Um exemplo curioso terá sido fornecido por uma recente visita de estudantes de Eton a Vladimir Putin. Este queria saber como e porquê tinha aquele colégio “produzido” 19 primeiros-ministros britânicos. Os alunos citaram o ambiente pluralista do colégio, a existência de inúmeras sociedades e clubes promovidos pelos alunos e a grande variedade de oradores convidados — o que alargava os horizontes de todos. Segundo Charles Moore (que relata o encontro na Spectator de 18 de Fevereiro), o sr. Putin terá tido dificuldade em compreender o conceito de “sociedades” ou “clubes”, sobretudo por estes não serem centralmente dirigidos e por abrangerem áreas tão diferentes como política, literatura ou, simplesmente, … gastronomia.
Num outro artigo recente, o Guardian de Londres interrogava-se sobre o mistério da Licenciatura em PPE (Philosophy, Politics and Economics) de Oxford, pela qual passaram inúmeros líderes políticos e empresariais, diplomatas e jornalistas, britânicos e não só. O longo artigo (algo oblíquo, como seria de esperar do Guardian, um jornal que não costumo frequentar) não resolve o mistério. Mas de novo remete para o papel crucial desempenhado pelo estudo das grandes obras do passado e para a moderada indiferença relativamente aos temas que dominam o dia-a-dia.
Também a edição mais recente do City Journal de Nova Iorque (Winter 2017, Volume 27, Number 1) publica um artigo sobre a Tradição dos Grandes Livros. Sob o título “A Republic in the Atlantic”, Miguel Monjardino (que lecciona Tucídides no IEP-UCP) relata a extraordinária experiência de estudo dos grandes livros que vem promovendo na Ilha Terceira com alunos do 10º, 11º e 12º anos.

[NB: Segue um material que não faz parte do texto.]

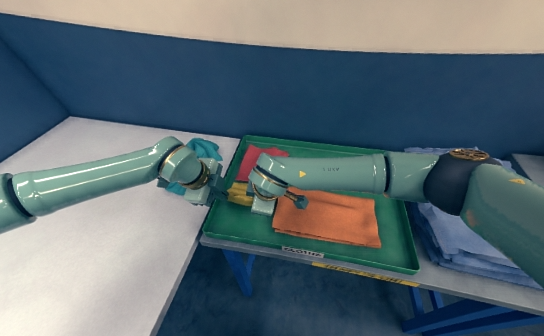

Escrevendo em 1968 sobre a “educação liberal” — no sentido medieval das “Artes Liberales” e do estudo das grandes obras —, Leo Strauss dizia:
“A educação liberal é o remédio contra o veneno da cultura de massas, contra os efeitos corrosivos da cultura de massas, contra a sua tendência intrínseca para produzir ‘especialistas sem espírito ou visão e voluptuosos sem coração’. […] A educação para a gentlemanship, para a excelência humana, a educação liberal consiste em recordar a cada um de nós a excelência humana, a grandeza humana. […] A constante conversação com as grandes obras ensina-nos a mais elevada forma de modéstia, para não dizer humildade. Ao mesmo tempo, exige-nos uma ruptura completa com o ruído, a pressa, o vazio e a vulgaridade da Feira de Vaidades dos intelectuais, bem como dos seus inimigos. […] A educação liberal é a libertação da vulgaridade (…) e a oferta da experiência com as coisas belas. […] Por esta via, pode talvez voltar a ser verdade que as pessoas educadas liberalmente venham a ser pessoas moderadas.” (Leo Strauss, Liberalism: Ancient and Modern, with a Foreword by Allan Bloom, The University of Chicago Press, 1968/1995).